Room B Stream 2 - The Transition to Euro 7 and Reduction in CO2 Emissions

Opportunities and technologies for IC engines in a net-zero CO2 and zero-emissions future

Prof Sam Akehurst
Professor
IAAPS - Institute for Advanced Automotive Propulsion Systems & University of Bath
UK
Even the most optimistic projection for BEV and PHEV uptake has 57% market penetration by 2040, based on annual sales. Of that, ~15% will be PHEV fitted with an internal combustion engine, meaning that the majority of vehicles sold in 2040 will still feature an internal combustion engine. Therefore it is essential that we continue to consider all opportunities to minimize IC engine emissions and pathways to reducing the CO2 footprint of future vehicles. This presentation will give an overview of potential pathways to net-zero CO2 and near-zero emissions at the tailpipe, including novel engine topologies, advanced combustion concepts, future fuels and complete powertrain energy management. Synergies between electrification and IC engine optimization will be highlighted as potential pathways to significantly increase IC engine efficiency.

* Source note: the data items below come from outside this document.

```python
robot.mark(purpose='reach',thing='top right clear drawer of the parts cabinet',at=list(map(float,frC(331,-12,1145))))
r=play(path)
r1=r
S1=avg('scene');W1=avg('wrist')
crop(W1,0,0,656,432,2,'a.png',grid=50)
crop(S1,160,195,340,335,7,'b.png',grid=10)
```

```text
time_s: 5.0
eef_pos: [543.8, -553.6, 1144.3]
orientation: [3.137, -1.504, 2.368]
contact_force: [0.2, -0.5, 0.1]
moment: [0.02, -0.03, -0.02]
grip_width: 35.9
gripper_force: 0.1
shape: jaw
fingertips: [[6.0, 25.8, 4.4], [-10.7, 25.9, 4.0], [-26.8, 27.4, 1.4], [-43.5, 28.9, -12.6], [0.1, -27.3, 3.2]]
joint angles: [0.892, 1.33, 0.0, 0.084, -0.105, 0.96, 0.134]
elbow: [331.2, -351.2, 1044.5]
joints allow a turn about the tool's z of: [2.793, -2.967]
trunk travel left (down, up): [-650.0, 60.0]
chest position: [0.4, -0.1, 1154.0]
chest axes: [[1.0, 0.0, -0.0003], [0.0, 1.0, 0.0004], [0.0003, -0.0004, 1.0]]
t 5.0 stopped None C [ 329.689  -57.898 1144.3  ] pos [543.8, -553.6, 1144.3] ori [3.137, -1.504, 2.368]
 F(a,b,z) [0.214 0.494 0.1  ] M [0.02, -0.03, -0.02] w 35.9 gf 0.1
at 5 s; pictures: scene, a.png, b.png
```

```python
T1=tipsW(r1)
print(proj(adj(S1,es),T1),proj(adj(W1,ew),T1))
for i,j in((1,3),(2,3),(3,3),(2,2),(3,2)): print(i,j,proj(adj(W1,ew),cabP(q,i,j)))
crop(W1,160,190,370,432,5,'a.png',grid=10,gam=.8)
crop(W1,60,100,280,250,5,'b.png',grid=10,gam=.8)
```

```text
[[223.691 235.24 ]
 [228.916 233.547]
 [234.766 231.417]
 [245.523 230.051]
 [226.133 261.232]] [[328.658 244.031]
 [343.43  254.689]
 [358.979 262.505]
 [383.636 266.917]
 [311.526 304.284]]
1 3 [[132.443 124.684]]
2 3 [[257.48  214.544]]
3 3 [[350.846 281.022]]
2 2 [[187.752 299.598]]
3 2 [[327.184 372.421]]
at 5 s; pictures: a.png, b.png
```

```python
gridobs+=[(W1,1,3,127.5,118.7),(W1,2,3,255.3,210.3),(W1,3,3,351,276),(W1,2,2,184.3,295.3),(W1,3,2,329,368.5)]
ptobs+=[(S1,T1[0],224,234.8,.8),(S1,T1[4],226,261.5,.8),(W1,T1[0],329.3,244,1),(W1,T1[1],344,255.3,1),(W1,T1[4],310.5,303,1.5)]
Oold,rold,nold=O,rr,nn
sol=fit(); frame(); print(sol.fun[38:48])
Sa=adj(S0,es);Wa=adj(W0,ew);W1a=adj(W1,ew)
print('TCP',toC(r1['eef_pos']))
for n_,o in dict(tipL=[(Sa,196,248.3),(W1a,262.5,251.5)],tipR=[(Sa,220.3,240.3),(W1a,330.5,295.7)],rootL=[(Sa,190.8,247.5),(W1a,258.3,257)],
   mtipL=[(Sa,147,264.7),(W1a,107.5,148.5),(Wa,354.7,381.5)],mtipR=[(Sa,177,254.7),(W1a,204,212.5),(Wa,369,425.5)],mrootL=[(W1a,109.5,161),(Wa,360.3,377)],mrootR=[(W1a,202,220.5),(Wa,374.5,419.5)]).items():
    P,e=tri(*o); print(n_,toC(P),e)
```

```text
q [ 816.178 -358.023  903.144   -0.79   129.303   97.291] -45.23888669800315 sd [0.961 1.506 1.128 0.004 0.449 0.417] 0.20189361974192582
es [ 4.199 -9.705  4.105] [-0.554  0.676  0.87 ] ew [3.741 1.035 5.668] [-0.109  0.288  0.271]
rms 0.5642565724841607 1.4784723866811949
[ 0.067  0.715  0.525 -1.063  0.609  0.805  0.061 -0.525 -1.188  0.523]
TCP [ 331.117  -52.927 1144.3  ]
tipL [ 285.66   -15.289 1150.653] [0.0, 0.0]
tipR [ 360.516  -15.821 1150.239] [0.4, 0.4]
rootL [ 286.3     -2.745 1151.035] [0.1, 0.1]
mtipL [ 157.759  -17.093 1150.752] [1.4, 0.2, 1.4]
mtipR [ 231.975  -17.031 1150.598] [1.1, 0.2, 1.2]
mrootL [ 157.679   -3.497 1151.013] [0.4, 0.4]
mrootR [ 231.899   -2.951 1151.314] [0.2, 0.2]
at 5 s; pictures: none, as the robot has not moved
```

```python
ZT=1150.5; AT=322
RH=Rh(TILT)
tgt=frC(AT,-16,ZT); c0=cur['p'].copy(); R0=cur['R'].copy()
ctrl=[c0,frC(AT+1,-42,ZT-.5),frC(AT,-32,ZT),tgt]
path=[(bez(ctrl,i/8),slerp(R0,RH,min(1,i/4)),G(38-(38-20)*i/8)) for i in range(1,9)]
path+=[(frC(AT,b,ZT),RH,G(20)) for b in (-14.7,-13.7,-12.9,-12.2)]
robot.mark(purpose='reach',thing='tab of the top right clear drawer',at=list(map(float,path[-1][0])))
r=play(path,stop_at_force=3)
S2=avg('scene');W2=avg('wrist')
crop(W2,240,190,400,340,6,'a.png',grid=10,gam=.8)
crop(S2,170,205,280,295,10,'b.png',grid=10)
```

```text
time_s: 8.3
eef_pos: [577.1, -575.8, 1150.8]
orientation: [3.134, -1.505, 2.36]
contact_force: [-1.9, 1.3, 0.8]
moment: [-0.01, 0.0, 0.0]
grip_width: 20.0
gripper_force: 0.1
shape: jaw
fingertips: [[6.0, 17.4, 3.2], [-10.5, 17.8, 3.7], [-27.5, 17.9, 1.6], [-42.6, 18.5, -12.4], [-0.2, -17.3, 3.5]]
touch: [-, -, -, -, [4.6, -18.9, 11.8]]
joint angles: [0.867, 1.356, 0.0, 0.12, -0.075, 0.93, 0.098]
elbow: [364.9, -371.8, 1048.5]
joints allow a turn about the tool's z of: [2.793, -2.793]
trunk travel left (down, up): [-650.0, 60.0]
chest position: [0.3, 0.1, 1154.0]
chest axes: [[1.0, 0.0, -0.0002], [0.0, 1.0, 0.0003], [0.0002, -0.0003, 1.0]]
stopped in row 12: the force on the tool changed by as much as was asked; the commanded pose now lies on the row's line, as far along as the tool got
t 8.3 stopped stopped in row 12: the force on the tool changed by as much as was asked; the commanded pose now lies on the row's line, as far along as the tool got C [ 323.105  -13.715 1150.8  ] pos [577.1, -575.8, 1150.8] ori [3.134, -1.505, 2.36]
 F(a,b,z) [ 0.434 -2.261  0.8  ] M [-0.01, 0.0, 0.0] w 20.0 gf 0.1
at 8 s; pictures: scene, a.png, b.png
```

Managing reputation and emissions compliance through independent testing

Tom Cardy
Business development manager
Emissions Analytics
UK
Innovative value: Historically, the focus has been primarily on emissions compliance at original certification. Due to the combination of Dieselgate and the new in-service surveillance testing under Real Driving Emissions, the notion of emissions compliance risk is much broader, and strict compliance may still come with reputational risk. Emissions Analytics’ presentation sets out the challenges and potential solutions. The data that we will present is based on our independent test program: the EQUA Index is the largest database of its kind and therefore our perspective is unique.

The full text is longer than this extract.